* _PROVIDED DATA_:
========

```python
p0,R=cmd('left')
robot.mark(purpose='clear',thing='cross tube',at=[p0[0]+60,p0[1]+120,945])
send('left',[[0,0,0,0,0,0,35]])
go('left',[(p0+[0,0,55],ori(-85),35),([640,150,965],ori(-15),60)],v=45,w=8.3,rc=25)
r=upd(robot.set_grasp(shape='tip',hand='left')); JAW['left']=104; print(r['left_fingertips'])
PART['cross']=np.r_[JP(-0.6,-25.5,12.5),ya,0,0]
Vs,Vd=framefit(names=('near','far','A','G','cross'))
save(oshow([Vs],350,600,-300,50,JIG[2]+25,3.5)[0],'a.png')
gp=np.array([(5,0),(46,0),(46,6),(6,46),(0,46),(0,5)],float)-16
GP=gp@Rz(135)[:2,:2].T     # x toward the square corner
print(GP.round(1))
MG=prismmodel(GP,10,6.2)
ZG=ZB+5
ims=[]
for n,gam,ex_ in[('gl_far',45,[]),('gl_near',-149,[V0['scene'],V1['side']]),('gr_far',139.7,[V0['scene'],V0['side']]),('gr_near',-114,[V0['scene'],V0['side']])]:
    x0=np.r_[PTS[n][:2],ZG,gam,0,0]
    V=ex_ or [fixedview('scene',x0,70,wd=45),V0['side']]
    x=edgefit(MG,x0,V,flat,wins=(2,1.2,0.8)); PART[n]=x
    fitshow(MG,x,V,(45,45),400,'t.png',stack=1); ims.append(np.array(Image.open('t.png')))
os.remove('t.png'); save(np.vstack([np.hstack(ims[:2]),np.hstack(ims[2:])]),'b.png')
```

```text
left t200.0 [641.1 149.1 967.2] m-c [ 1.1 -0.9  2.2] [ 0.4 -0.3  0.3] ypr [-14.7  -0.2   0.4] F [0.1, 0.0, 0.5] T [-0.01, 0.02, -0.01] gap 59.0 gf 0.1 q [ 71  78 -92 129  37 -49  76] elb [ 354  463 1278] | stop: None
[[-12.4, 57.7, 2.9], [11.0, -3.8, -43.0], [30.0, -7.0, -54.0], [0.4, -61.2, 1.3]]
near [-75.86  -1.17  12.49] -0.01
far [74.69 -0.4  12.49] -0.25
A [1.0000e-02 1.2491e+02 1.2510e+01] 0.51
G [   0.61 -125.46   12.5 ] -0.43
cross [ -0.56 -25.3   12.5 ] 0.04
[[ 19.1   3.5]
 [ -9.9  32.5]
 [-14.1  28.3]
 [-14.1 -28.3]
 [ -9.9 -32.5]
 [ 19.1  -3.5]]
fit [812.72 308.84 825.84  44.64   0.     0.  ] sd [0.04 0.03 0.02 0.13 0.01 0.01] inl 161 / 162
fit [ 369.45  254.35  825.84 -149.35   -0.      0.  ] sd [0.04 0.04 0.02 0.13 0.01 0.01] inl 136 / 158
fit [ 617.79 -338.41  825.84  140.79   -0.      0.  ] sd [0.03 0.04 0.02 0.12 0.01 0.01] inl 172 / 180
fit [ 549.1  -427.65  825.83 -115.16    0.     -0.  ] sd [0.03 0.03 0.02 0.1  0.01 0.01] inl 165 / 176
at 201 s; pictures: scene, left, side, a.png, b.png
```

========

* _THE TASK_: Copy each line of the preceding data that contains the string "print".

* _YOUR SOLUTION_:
r=upd(robot.set_grasp(shape='tip',hand='left')); JAW['left']=104; print(r['left_fingertips'])
print(GP.round(1))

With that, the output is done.